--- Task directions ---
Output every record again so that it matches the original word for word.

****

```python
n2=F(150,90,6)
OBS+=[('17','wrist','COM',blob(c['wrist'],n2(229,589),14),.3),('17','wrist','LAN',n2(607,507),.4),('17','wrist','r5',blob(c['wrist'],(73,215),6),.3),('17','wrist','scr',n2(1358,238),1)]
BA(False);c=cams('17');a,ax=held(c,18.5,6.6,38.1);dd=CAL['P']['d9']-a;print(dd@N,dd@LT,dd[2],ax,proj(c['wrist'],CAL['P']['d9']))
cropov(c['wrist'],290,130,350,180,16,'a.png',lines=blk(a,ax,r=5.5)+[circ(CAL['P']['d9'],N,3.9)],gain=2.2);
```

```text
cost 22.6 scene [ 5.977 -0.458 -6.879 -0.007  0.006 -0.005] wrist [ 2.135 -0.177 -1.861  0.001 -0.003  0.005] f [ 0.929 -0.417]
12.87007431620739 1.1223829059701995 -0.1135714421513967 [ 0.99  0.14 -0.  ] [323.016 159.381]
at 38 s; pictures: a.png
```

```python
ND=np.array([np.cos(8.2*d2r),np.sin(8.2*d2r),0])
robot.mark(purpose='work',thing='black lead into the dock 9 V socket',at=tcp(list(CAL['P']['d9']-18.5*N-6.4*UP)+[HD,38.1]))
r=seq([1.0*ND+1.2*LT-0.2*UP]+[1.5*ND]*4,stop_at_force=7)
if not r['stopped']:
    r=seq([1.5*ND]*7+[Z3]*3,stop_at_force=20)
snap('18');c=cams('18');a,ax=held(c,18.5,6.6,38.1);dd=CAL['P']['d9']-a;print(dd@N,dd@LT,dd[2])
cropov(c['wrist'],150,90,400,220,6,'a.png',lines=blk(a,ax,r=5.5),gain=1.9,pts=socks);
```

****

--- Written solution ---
```python
n2=F(150,90,6)
OBS+=[('17','wrist','COM',blob(c['wrist'],n2(229,589),14),.3),('17','wrist','LAN',n2(607,507),.4),('17','wrist','r5',blob(c['wrist'],(73,215),6),.3),('17','wrist','scr',n2(1358,238),1)]
BA(False);c=cams('17');a,ax=held(c,18.5,6.6,38.1);dd=CAL['P']['d9']-a;print(dd@N,dd@LT,dd[2],ax,proj(c['wrist'],CAL['P']['d9']))
cropov(c['wrist'],290,130,350,180,16,'a.png',lines=blk(a,ax,r=5.5)+[circ(CAL['P']['d9'],N,3.9)],gain=2.2);
```

```text
cost 22.6 scene [ 5.977 -0.458 -6.879 -0.007  0.006 -0.005] wrist [ 2.135 -0.177 -1.861  0.001 -0.003  0.005] f [ 0.929 -0.417]
12.87007431620739 1.1223829059701995 -0.1135714421513967 [ 0.99  0.14 -0.  ] [323.016 159.381]
at 38 s; pictures: a.png
```

```python
ND=np.array([np.cos(8.2*d2r),np.sin(8.2*d2r),0])
robot.mark(purpose='work',thing='black lead into the dock 9 V socket',at=tcp(list(CAL['P']['d9']-18.5*N-6.4*UP)+[HD,38.1]))
r=seq([1.0*ND+1.2*LT-0.2*UP]+[1.5*ND]*4,stop_at_force=7)
if not r['stopped']:
    r=seq([1.5*ND]*7+[Z3]*3,stop_at_force=20)
snap('18');c=cams('18');a,ax=held(c,18.5,6.6,38.1);dd=CAL['P']['d9']-a;print(dd@N,dd@LT,dd[2])
cropov(c['wrist'],150,90,400,220,6,'a.png',lines=blk(a,ax,r=5.5),gain=1.9,pts=socks);
```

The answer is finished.